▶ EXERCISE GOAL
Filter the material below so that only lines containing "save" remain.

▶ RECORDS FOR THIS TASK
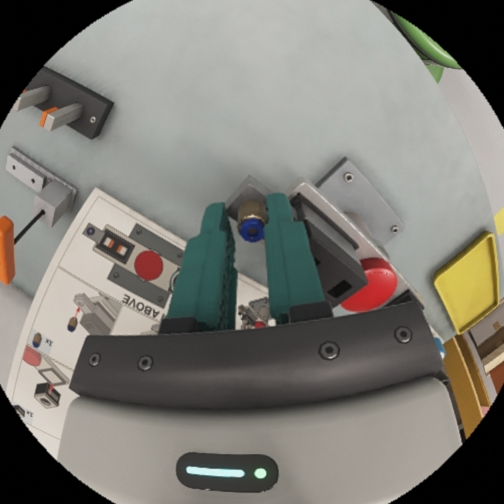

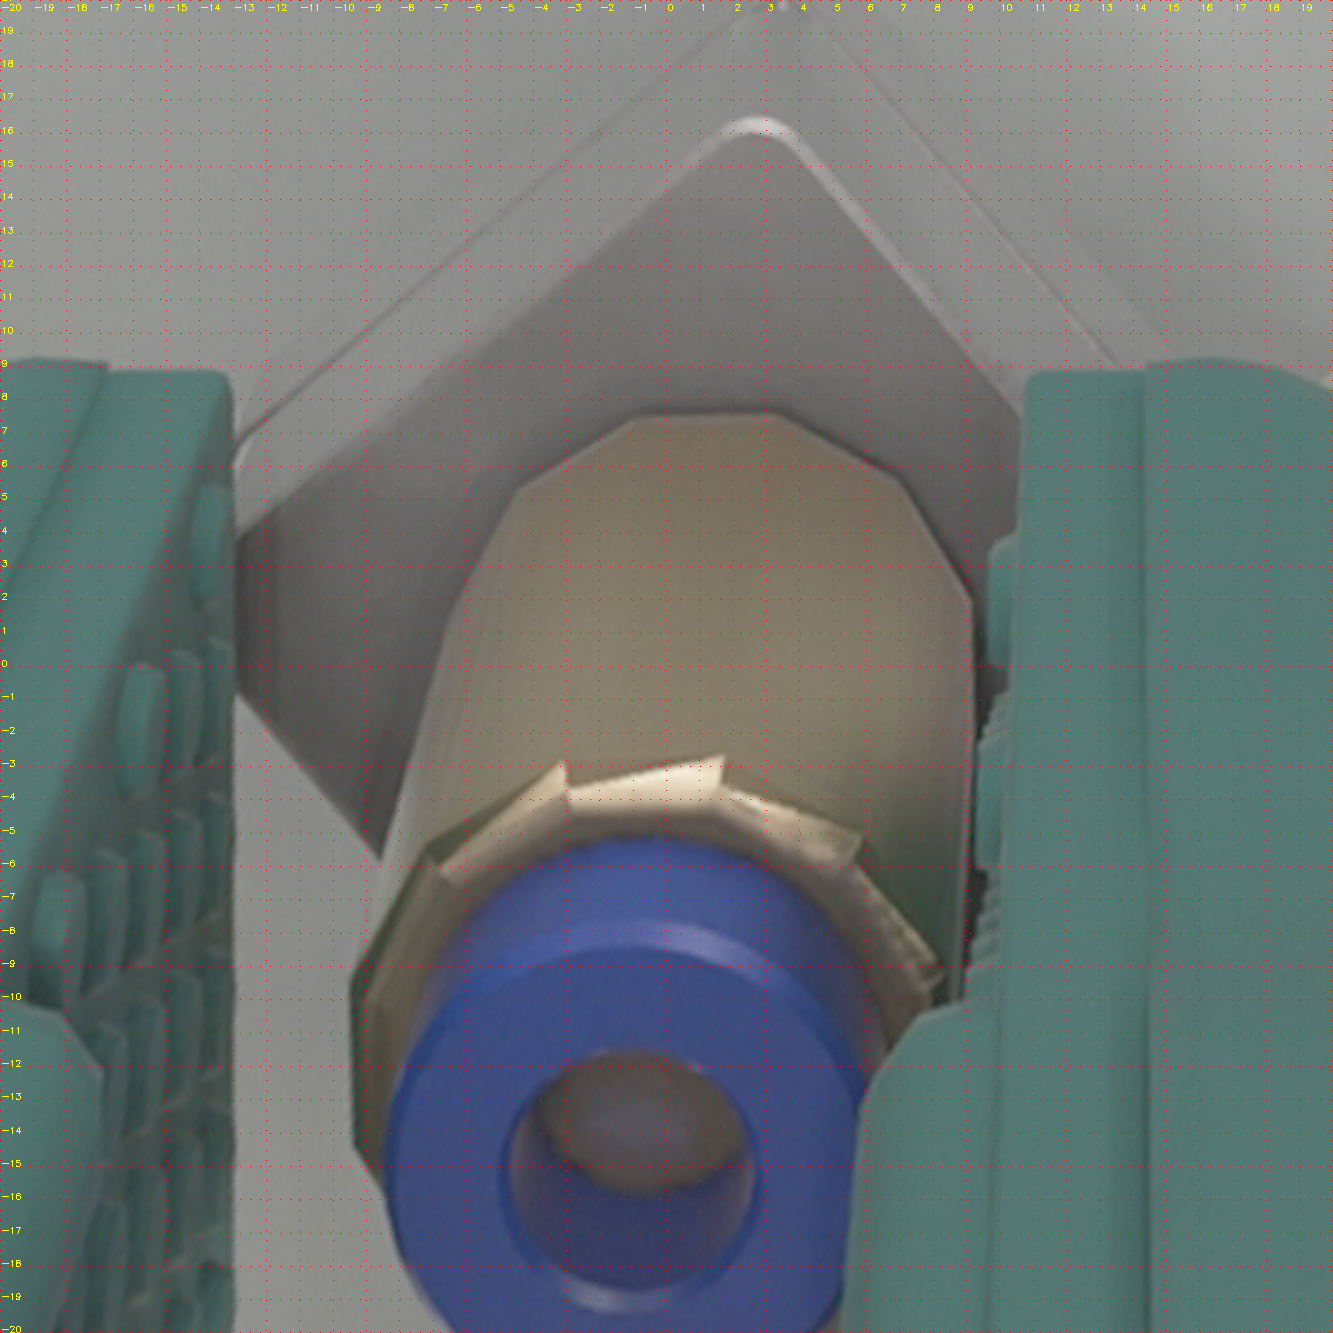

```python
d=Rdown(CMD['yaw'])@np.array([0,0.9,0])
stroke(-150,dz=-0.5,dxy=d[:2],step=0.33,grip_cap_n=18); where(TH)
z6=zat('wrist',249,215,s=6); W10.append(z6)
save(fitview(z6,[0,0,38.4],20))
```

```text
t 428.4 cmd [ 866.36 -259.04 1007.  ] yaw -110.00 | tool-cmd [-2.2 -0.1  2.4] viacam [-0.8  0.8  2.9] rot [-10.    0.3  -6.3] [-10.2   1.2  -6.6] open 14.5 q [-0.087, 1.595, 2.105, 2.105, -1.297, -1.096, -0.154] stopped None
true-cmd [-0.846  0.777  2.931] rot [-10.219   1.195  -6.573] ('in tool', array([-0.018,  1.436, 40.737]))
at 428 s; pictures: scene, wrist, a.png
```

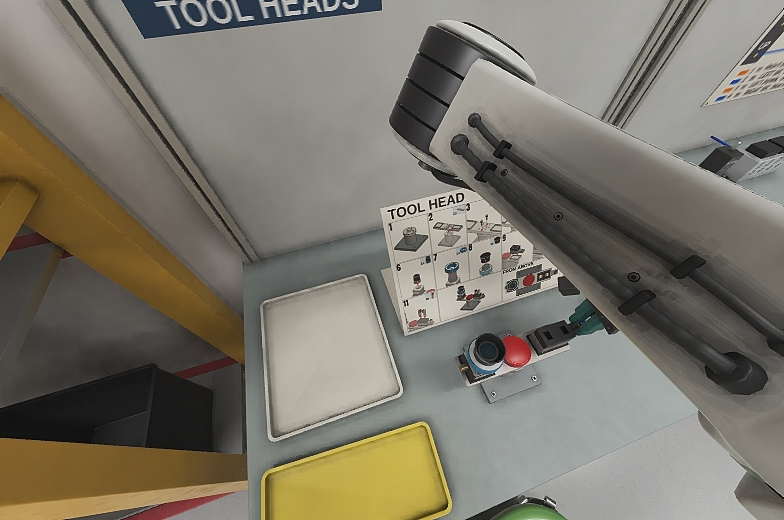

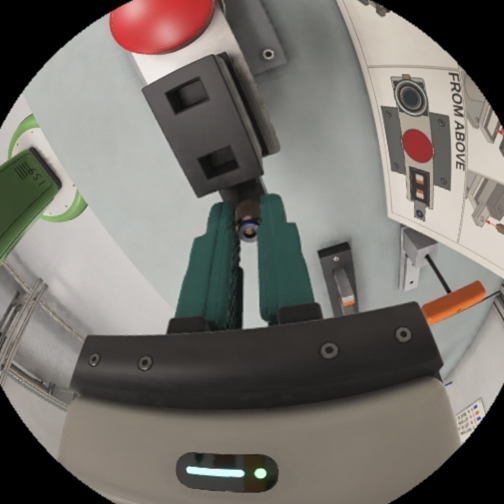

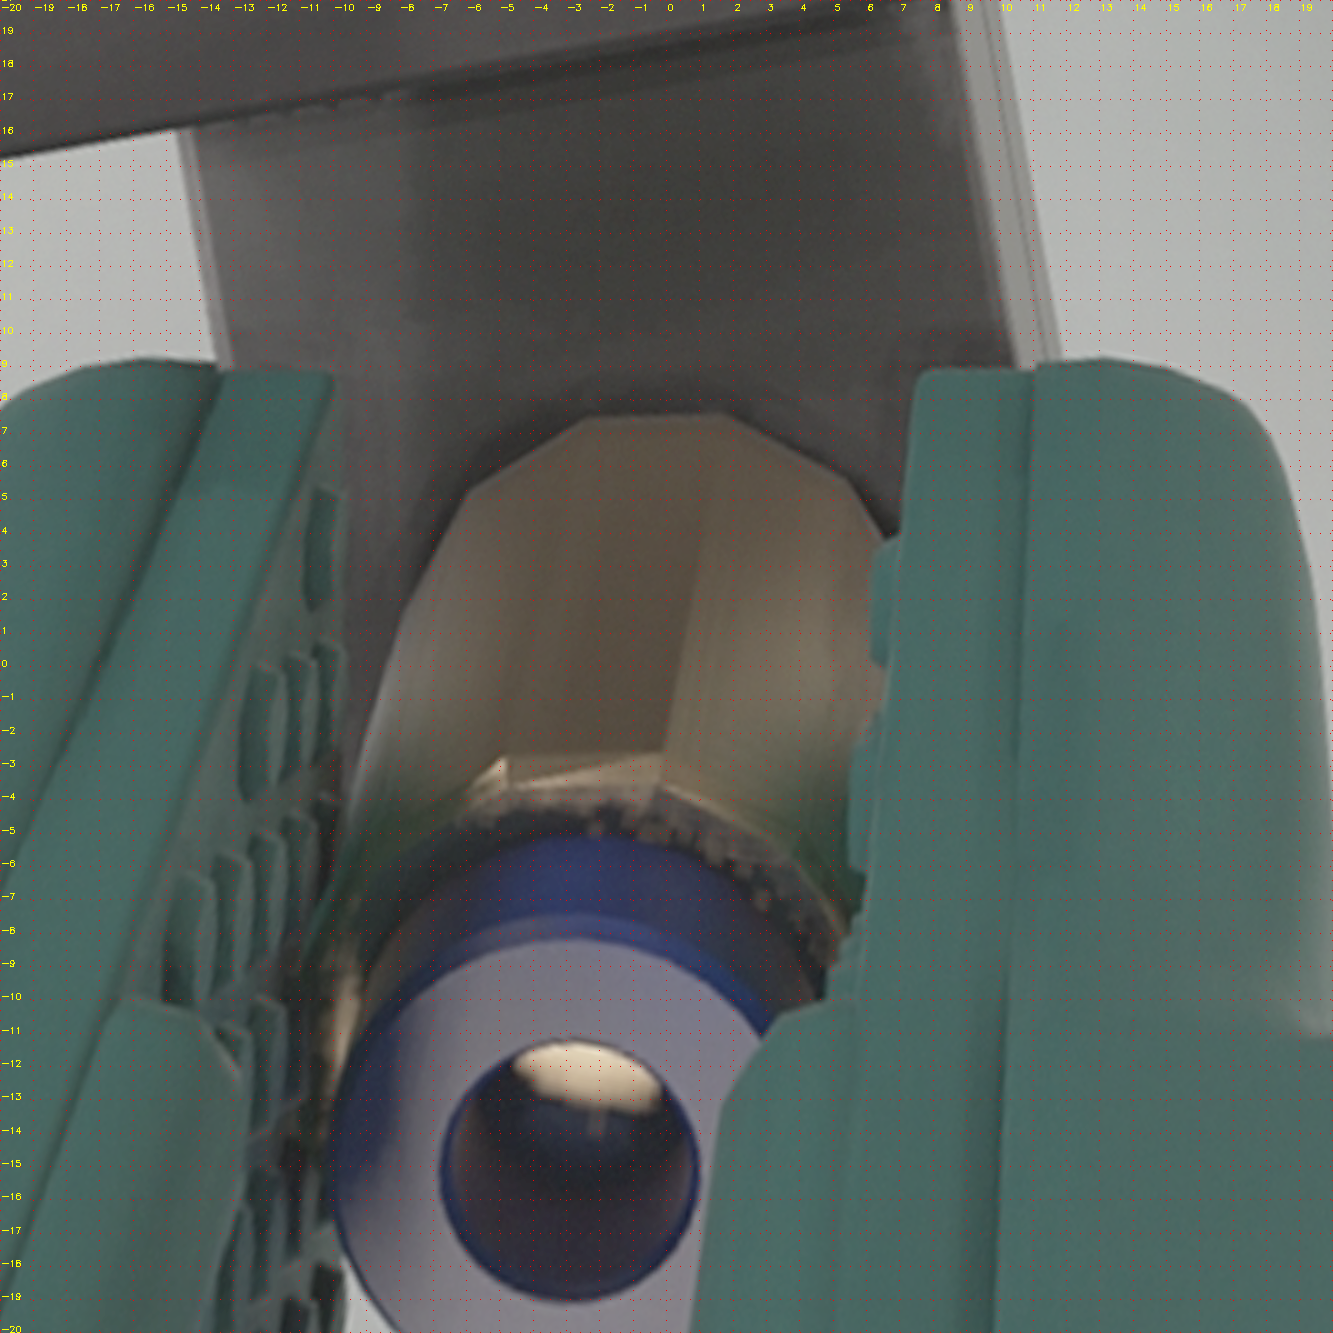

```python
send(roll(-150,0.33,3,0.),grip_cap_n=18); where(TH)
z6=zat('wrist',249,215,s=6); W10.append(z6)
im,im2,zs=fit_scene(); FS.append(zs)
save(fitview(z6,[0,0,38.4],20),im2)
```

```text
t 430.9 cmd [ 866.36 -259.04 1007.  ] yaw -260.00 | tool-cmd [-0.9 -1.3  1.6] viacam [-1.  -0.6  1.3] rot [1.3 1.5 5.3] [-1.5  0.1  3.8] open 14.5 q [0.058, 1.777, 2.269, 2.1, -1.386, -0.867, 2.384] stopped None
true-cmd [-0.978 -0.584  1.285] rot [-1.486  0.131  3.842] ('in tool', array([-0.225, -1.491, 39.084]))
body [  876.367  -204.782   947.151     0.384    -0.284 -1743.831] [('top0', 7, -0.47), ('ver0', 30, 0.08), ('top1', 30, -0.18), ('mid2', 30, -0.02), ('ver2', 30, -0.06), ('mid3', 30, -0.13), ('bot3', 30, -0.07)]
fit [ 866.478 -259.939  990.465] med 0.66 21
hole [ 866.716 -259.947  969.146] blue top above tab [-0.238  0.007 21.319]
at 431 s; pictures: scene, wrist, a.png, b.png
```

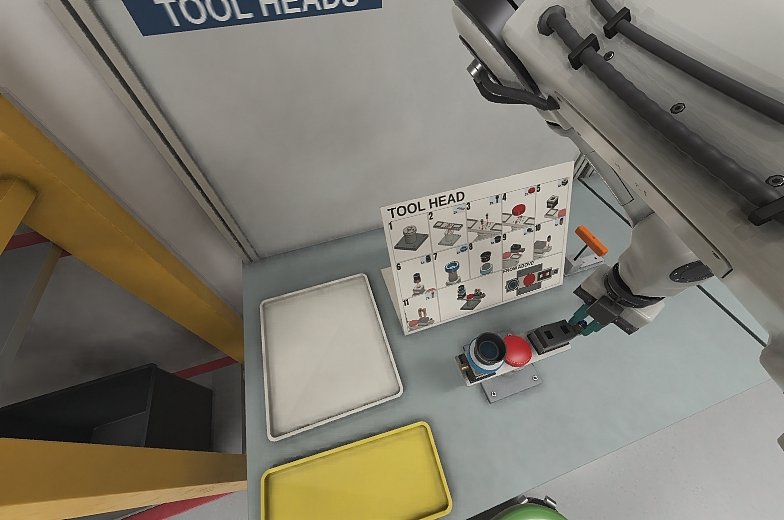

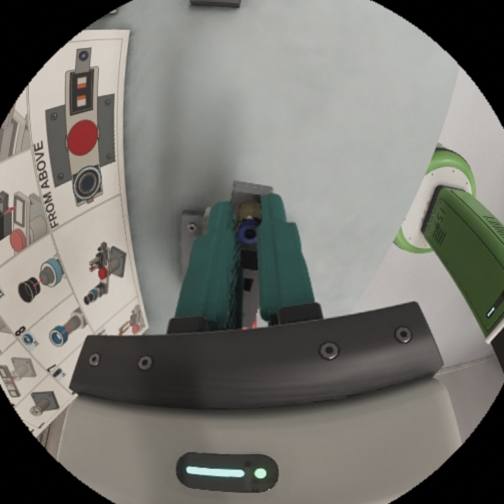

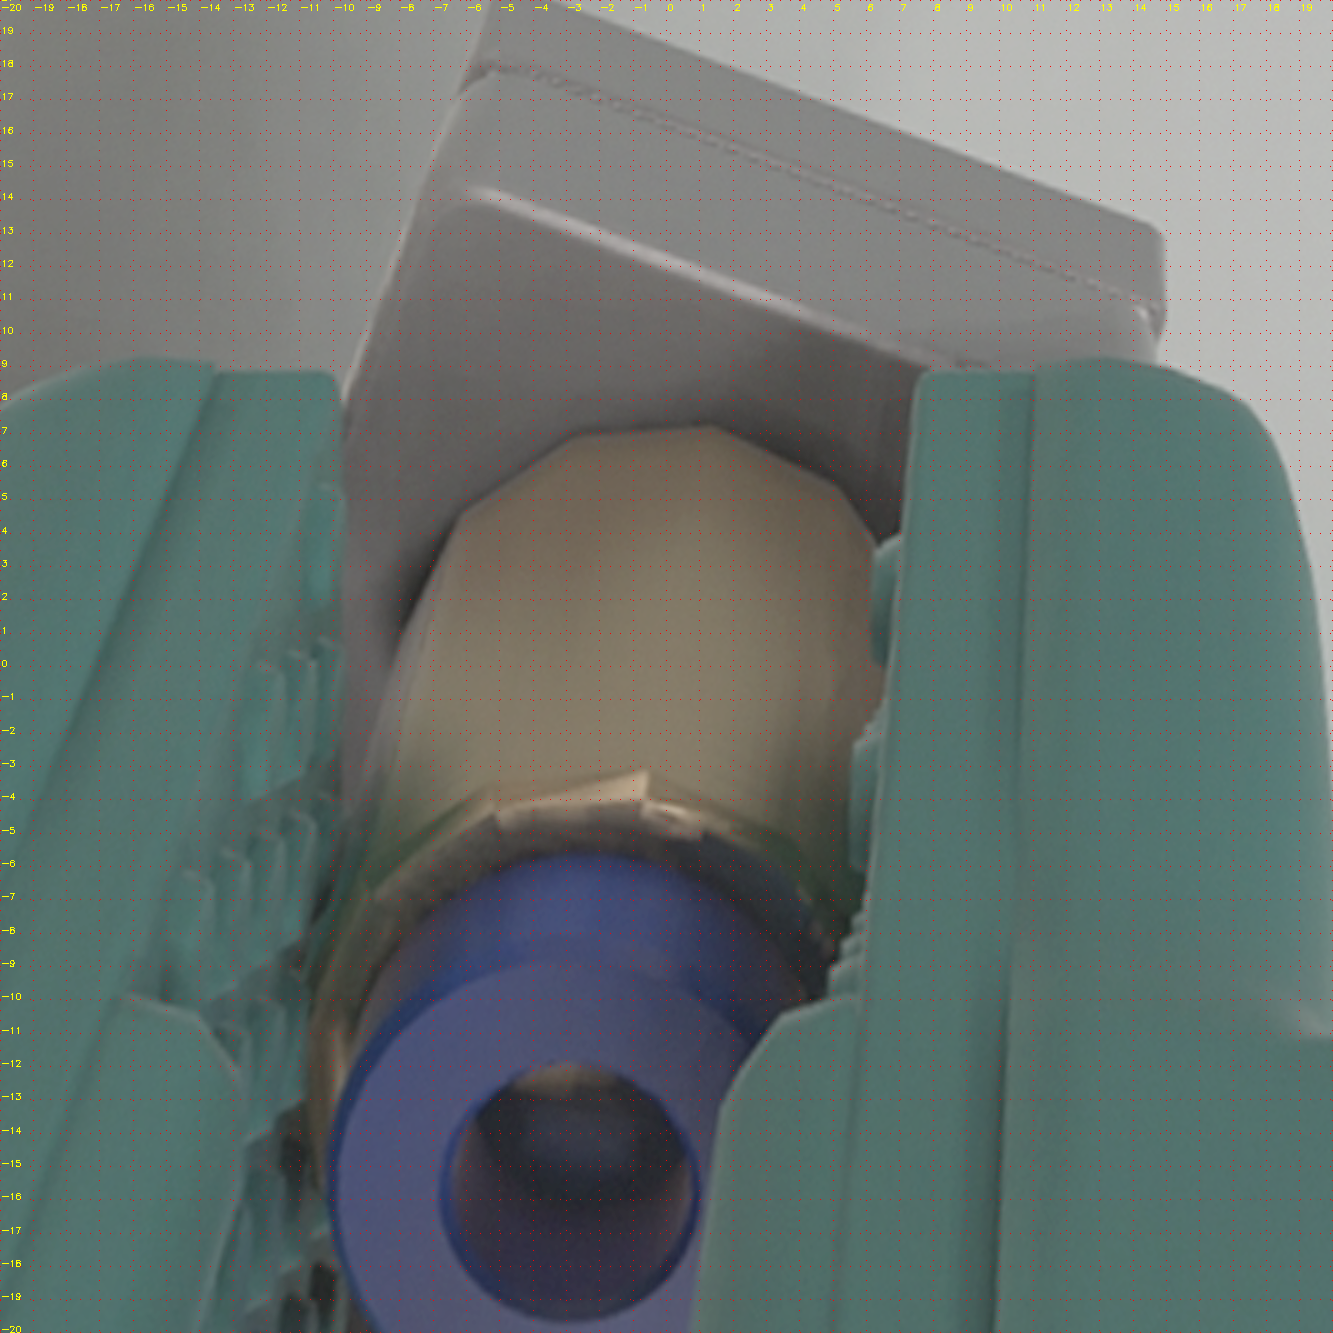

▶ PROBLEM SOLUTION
save(fitview(z6,[0,0,38.4],20))
save(fitview(z6,[0,0,38.4],20),im2)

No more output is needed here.